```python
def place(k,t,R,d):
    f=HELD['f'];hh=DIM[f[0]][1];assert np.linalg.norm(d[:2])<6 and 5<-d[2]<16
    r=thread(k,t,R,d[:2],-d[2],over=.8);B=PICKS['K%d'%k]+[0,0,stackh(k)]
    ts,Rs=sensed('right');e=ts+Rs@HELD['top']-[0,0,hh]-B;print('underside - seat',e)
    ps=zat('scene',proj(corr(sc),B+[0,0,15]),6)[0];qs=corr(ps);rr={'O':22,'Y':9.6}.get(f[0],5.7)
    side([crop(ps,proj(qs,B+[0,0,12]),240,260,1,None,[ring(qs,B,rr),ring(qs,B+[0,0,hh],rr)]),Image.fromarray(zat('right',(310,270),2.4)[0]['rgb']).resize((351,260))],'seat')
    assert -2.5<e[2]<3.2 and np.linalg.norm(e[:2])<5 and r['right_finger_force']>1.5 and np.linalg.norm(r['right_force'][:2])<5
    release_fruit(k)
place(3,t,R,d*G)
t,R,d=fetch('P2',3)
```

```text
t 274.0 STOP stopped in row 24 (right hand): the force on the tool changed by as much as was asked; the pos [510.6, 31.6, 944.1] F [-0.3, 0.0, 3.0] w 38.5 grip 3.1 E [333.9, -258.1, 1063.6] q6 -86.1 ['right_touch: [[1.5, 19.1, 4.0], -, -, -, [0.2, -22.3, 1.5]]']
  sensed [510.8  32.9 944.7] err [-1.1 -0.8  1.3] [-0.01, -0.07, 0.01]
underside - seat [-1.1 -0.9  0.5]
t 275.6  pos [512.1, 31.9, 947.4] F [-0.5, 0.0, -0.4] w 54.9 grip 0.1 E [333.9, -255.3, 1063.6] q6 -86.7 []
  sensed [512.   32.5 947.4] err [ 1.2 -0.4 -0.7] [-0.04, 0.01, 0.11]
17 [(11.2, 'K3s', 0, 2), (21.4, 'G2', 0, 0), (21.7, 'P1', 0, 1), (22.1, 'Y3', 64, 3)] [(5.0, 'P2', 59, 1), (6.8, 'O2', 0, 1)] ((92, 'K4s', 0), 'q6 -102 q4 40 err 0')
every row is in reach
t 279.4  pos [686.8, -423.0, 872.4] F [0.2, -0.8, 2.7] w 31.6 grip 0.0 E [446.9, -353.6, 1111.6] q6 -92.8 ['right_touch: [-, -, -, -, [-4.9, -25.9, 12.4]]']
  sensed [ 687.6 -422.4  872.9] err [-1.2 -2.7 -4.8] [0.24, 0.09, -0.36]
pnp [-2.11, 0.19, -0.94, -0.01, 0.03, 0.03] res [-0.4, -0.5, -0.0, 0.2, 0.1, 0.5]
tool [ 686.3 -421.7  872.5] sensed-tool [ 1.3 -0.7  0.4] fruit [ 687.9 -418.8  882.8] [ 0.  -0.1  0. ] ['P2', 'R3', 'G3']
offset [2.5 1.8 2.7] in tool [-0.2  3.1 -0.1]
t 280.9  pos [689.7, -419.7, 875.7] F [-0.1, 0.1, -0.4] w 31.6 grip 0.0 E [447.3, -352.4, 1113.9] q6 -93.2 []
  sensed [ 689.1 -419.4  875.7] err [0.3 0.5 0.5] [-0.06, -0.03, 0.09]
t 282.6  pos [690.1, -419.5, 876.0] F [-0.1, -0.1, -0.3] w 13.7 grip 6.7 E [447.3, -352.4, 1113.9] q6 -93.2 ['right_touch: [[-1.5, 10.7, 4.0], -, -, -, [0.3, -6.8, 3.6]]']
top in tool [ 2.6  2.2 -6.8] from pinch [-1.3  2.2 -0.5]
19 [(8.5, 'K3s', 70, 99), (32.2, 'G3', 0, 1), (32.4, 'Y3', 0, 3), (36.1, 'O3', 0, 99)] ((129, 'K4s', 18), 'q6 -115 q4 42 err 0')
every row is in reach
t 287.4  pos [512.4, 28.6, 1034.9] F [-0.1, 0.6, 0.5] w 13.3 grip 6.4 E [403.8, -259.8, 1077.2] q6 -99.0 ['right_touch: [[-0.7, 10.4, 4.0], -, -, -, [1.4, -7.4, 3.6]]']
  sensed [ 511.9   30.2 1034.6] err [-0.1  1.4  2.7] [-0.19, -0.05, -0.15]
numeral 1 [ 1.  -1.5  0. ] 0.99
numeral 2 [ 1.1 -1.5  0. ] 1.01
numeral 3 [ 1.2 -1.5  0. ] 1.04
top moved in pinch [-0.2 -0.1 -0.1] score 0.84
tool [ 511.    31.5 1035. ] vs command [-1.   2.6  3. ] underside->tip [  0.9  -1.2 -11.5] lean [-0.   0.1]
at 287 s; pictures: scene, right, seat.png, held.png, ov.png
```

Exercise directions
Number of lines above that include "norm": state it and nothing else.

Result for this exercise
2